Add to that the fact that the abolition of the national tariff will open up the opportunity for big business to undercut the NHS, this is a potent situation indeed, and one that will be exploited by big business if the Bill goes through. The late Kailash Chand, former honorary vice-president of the British Medical Association said:
“The core thrust of the new reforms is to deprofessionalise and down skill the practice of medicine in this country, so as to make staff more interchangeable, easier to fire, and services more biddable, and, above all, cheaper”.
The removal of professions from regulation is a part of that scenario he described.
I turn now to workforce planning. There is a workforce crisis in the NHS. In fact, that is probably an understatement. Earlier this year, I met members of the Royal College of Nursing in the north-west, who told me of the sheer exhaustion that they are experiencing because of staff shortages. I was struck by how, even at this point when they were describing how they are on their knees with exhaustion, their primary concern was patient safety. We owe it to them to address the matter. The British Medical Association highlighted:
“Burnout has led to significant numbers of medical professionals considering leaving the profession or reducing their working commitments”.

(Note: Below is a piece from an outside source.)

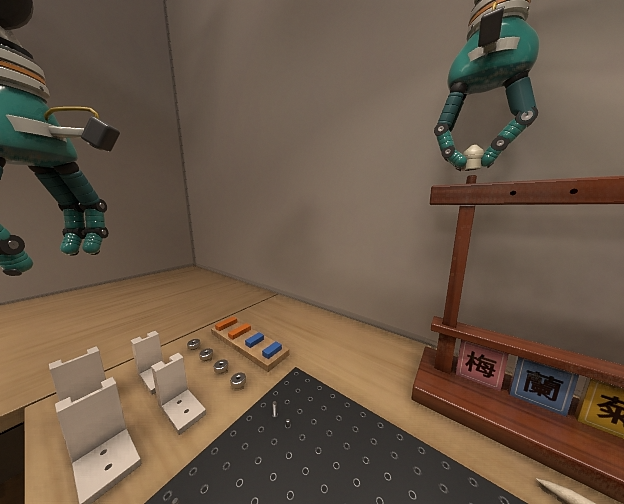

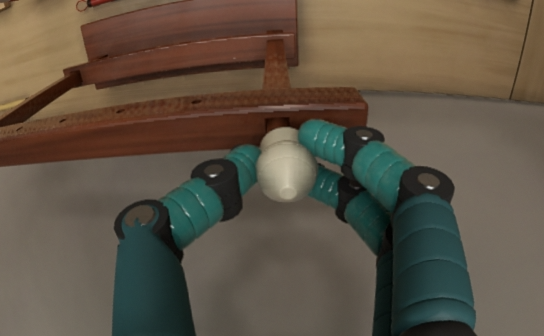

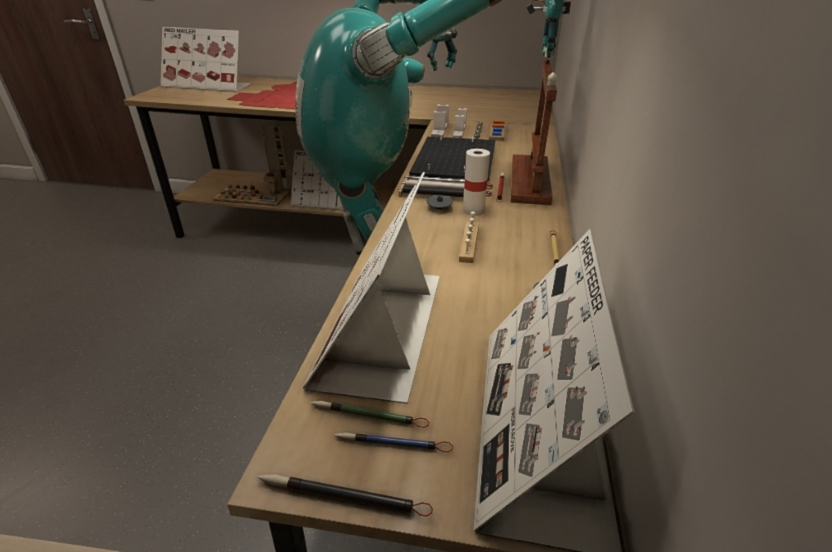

According to the latest figures, there are well over 90,000 full-time equivalent vacancies in England’s NHS providers. The best the Government can come up with is in this Bill is to require the Secretary of State to publish a report, at least once every five years, describing the system in place for assessing and meeting the workforce needs of the health service in England. That is woefully inadequate. The Royal College of Physicians says that this duty on the Secretary of State
“falls short of what is needed given the scale of the challenge facing the health and care system”.